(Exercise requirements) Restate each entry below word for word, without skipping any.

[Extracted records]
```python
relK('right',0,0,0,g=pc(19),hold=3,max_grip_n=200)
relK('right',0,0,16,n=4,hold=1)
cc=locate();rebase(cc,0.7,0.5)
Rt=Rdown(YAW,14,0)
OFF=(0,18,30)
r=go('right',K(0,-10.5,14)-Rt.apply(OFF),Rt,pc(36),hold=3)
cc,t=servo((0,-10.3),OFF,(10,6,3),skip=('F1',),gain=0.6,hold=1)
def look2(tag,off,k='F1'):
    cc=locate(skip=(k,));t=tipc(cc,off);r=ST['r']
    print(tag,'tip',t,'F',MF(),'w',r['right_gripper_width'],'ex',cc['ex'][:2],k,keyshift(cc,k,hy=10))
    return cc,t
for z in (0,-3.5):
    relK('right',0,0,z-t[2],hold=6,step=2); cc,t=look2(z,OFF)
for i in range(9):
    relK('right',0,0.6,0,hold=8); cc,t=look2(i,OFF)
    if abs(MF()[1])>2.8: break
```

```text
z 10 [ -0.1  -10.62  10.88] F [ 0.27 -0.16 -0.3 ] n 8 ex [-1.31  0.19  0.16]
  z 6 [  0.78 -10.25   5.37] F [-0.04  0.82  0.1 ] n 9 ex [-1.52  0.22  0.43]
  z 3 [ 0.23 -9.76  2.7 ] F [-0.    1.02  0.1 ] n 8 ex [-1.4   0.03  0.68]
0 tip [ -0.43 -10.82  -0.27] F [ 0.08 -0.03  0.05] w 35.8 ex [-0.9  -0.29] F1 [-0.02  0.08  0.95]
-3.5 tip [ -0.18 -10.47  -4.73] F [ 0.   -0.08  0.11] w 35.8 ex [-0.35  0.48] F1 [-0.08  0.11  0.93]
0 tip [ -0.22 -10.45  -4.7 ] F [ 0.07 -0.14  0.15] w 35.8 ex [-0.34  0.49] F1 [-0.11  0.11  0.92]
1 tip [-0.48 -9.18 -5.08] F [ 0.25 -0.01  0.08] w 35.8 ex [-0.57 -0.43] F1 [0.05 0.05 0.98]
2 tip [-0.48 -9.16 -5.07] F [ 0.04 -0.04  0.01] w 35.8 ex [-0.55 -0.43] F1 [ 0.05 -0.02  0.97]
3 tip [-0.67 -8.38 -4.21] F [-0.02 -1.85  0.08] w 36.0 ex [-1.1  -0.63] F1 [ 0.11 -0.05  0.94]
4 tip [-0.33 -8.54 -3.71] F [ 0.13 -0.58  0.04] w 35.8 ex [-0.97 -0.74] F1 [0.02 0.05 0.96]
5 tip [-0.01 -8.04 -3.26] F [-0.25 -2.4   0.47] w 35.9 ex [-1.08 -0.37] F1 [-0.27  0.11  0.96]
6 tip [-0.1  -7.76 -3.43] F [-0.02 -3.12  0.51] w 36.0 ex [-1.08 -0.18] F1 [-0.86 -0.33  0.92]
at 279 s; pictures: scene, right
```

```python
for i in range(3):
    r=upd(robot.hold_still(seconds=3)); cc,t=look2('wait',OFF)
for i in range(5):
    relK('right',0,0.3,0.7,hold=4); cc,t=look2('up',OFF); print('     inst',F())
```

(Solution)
```python
relK('right',0,0,0,g=pc(19),hold=3,max_grip_n=200)
relK('right',0,0,16,n=4,hold=1)
cc=locate();rebase(cc,0.7,0.5)
Rt=Rdown(YAW,14,0)
OFF=(0,18,30)
r=go('right',K(0,-10.5,14)-Rt.apply(OFF),Rt,pc(36),hold=3)
cc,t=servo((0,-10.3),OFF,(10,6,3),skip=('F1',),gain=0.6,hold=1)
def look2(tag,off,k='F1'):
    cc=locate(skip=(k,));t=tipc(cc,off);r=ST['r']
    print(tag,'tip',t,'F',MF(),'w',r['right_gripper_width'],'ex',cc['ex'][:2],k,keyshift(cc,k,hy=10))
    return cc,t
for z in (0,-3.5):
    relK('right',0,0,z-t[2],hold=6,step=2); cc,t=look2(z,OFF)
for i in range(9):
    relK('right',0,0.6,0,hold=8); cc,t=look2(i,OFF)
    if abs(MF()[1])>2.8: break
```

```text
z 10 [ -0.1  -10.62  10.88] F [ 0.27 -0.16 -0.3 ] n 8 ex [-1.31  0.19  0.16]
  z 6 [  0.78 -10.25   5.37] F [-0.04  0.82  0.1 ] n 9 ex [-1.52  0.22  0.43]
  z 3 [ 0.23 -9.76  2.7 ] F [-0.    1.02  0.1 ] n 8 ex [-1.4   0.03  0.68]
0 tip [ -0.43 -10.82  -0.27] F [ 0.08 -0.03  0.05] w 35.8 ex [-0.9  -0.29] F1 [-0.02  0.08  0.95]
-3.5 tip [ -0.18 -10.47  -4.73] F [ 0.   -0.08  0.11] w 35.8 ex [-0.35  0.48] F1 [-0.08  0.11  0.93]
0 tip [ -0.22 -10.45  -4.7 ] F [ 0.07 -0.14  0.15] w 35.8 ex [-0.34  0.49] F1 [-0.11  0.11  0.92]
1 tip [-0.48 -9.18 -5.08] F [ 0.25 -0.01  0.08] w 35.8 ex [-0.57 -0.43] F1 [0.05 0.05 0.98]
2 tip [-0.48 -9.16 -5.07] F [ 0.04 -0.04  0.01] w 35.8 ex [-0.55 -0.43] F1 [ 0.05 -0.02  0.97]
3 tip [-0.67 -8.38 -4.21] F [-0.02 -1.85  0.08] w 36.0 ex [-1.1  -0.63] F1 [ 0.11 -0.05  0.94]
4 tip [-0.33 -8.54 -3.71] F [ 0.13 -0.58  0.04] w 35.8 ex [-0.97 -0.74] F1 [0.02 0.05 0.96]
5 tip [-0.01 -8.04 -3.26] F [-0.25 -2.4   0.47] w 35.9 ex [-1.08 -0.37] F1 [-0.27  0.11  0.96]
6 tip [-0.1  -7.76 -3.43] F [-0.02 -3.12  0.51] w 36.0 ex [-1.08 -0.18] F1 [-0.86 -0.33  0.92]
at 279 s; pictures: scene, right
```

```python
for i in range(3):
    r=upd(robot.hold_still(seconds=3)); cc,t=look2('wait',OFF)
for i in range(5):
    relK('right',0,0.3,0.7,hold=4); cc,t=look2('up',OFF); print('     inst',F())
```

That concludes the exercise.